Conversation Creates Sales

Humans are naturally social, some people are just better at being social than others. Those people work in sales. Conversational skill will always be the deciding factor in sales. How well the value of a solution is communicated decides if it's sold, in any face-to-face meeting that happens through conversation. Conversation creates action - salespeople understand that better than anyone. A solid conversation means a monthly quota met, a year-end bonus, and a happy customer.

Salespeople might require great conversation skills, but anyone can benefit.  Every conversation is selling something; an opinion, suggestion, story, or idea. Sales is the art of bringing someone over to your side, and conversation is the best way to do that.

Given the importance of conversation, it goes without saying how important it is to practice it. Conversation, like anything else, is a skill you can improve with time. The best way to start having better conversations is to understand  fundamental rules:

Rules of Conversation

For a conversation to take place, conditions have to be met. At least two people have to be willing to speak and actively engaged. If not, you end up with a one-sided conversation or nothing at all. Those conditions are ensured by the rules of conversation. If any of these rules are not met, the conversation won't be worth participating in for either person.

Time magazine studied "The Art of Conversation" and found 5 fundamental rules:

  1. Put others at ease
  2. Put yourself at ease
  3. Weave in all parties
  4. Establish shared interests
  5. Actively pursue your own

In sales, the conversation is between you and your (potential) customer, which creates a unique dynamic. Both of you are trying to get something from the conversation. You want a sale and your customer wants a solution, both of you want the best deal possible. With that in mind, let's look at the rules of conversation from a sales perspective:

  • Put yourself at ease - Be calm, cool, and collected. If you seem nervous you'll make your customer nervous. Speak slowly and with intent to show confidence in the situation and your solution. The success of the conversation (and ultimately, the sale) is completely based on trust. By appearing at ease in the conversation you're making your customer feel equally confident.
  • Put others at ease - Make your buyer feel comfortable. Don't control the conversation. Listen and make sure they understand they're being heard. Their time is as valuable as yours, respecting their side of the conversation ensures they'll respect yours.
  • Weave in all parties - Don't leave anyone out of the conversation. You can never be completely sure about who has influence in a group. Leaving a key decision maker out of the conversation, or ignoring their concerns, is a surefire way to lose the sale.
  • Establish shared interests - Connect the conversation to the life of your buyer. They are looking for a solution to their specific problem. You can make your offering much more relevant by connecting it to their life. This also shows that you're listening, and that you care about more than just the sale.
  • Actively pursue your own - Don't be afraid to actually sell. You aren't doing anyone any favors by ignoring the purpose of the conversation. Balancing the sale with genuine interest in your customer will help you standout as an excellent salesperson.

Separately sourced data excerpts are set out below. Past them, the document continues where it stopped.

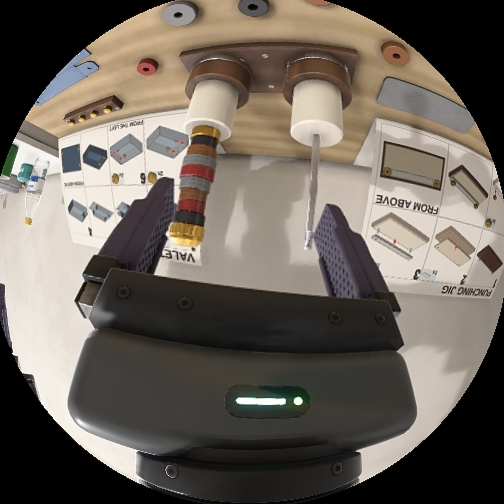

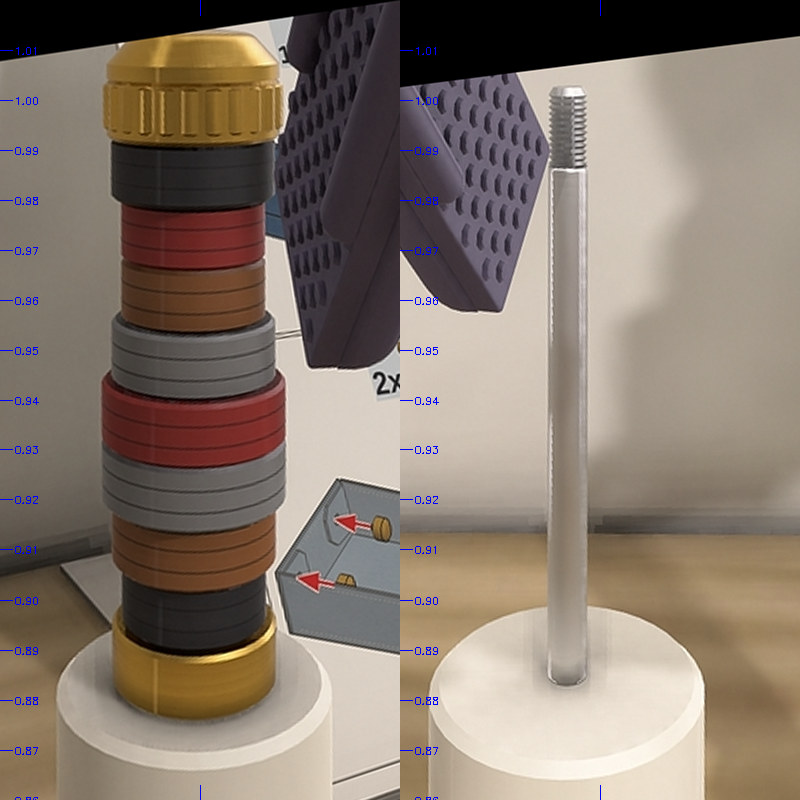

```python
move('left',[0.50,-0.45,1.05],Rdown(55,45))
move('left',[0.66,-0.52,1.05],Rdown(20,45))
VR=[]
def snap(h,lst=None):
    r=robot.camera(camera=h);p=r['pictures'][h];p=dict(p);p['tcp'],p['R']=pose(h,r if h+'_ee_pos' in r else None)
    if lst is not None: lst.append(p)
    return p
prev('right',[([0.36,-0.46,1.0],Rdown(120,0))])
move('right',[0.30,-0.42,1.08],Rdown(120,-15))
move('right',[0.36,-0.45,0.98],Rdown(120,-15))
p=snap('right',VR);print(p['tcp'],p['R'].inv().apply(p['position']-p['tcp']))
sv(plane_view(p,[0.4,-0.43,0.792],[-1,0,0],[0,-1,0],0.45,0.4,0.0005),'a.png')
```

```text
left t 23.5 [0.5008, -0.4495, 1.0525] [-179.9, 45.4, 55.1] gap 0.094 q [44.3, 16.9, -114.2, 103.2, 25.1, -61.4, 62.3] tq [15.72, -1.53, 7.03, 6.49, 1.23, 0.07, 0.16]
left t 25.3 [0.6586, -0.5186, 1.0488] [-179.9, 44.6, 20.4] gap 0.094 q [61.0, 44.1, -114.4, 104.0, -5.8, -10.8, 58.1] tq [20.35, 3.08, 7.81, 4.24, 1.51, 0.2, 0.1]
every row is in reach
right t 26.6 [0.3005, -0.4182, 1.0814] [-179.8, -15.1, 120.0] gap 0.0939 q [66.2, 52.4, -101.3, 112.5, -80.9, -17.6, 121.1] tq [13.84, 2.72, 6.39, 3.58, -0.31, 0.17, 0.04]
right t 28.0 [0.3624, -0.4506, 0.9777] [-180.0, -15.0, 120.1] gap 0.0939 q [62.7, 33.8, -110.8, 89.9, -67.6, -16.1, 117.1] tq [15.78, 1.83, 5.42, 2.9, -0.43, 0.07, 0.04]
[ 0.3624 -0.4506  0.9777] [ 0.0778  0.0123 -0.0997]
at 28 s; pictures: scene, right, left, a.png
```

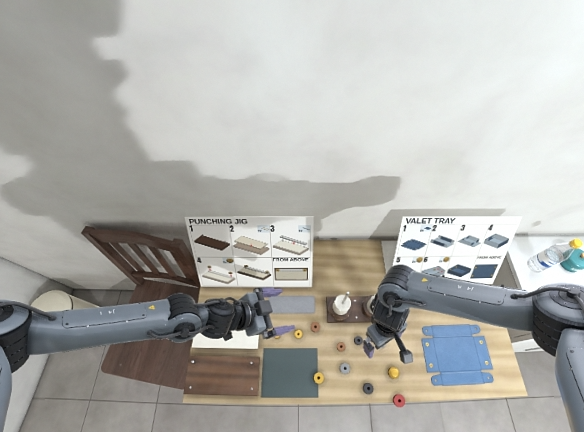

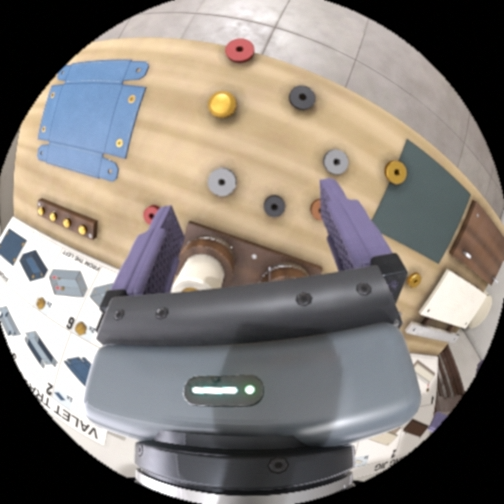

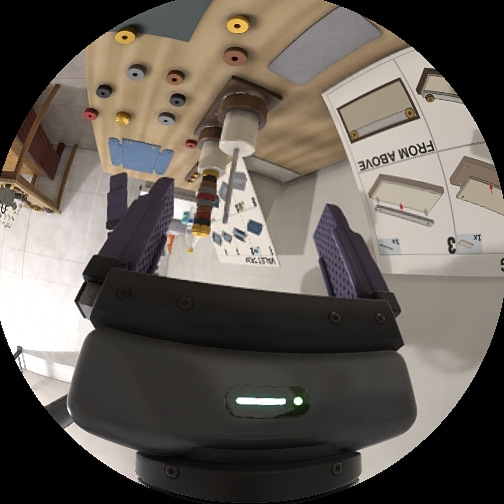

A mutually beneficial conversation can only happen if these rules are followed. However, you won't get the sale by just having a conversation. A sales conversation requires strategy to develop in a beneficial way for you and your customer.

Sales Conversation Strategies 

Use Pace to Build Rapport

Being likable helps you sell. That's the cold hard truth, and it makes sense when you think about it. Customers have plenty of options, why would they buy from someone they don't like? You're in the business of relationship building, AKA getting to know people. Find out as much as you can about your customer and what they do. Small talk should lead to more serious discussion. If you're ever in doubt, The Art of Conversation highlights four stages of familiarity:

  1. Courtesies (“Hello, how are you?”)
  2. Trade information (“What line of work are you in?”)
  3. Trade opinion (“That's a great industry.”)
  4. Trade feeling (“Yeah, I love it.”)

Recognizing where you and your customer are is a good indicator of where the conversation should be. If the two of you are trading opinions, and finding common ground, business discussion will go well.

Create Leverage with Targeted Questions

Ask questions that uncover your customer's pain points and aspirations. Finding out why they need your solution, and what they hope to gain from it, becomes powerful leverage during negotiation. A simple question like, "what are you looking for in a solution? Why?" will provide treasure troves of information on how much they really value what you're selling.

They might downplay their need, but they won't lie about their situation. Following general questions up with specific ones on the steps they've taken to solve the problem will paint a more detailed picture of how badly they need this problem solved. Asking the right questions gets you the information you need to close the deal.

Use Active Listening to Solidify Value

As you learn about your customer you should help them understand their situation. Active listening involves hearing what your customers mean, not just what they say. When a customer describes their problem they're also telling you the values they're searching for in a solution. Repeat those values back to them, get acceptance, and connect your solution.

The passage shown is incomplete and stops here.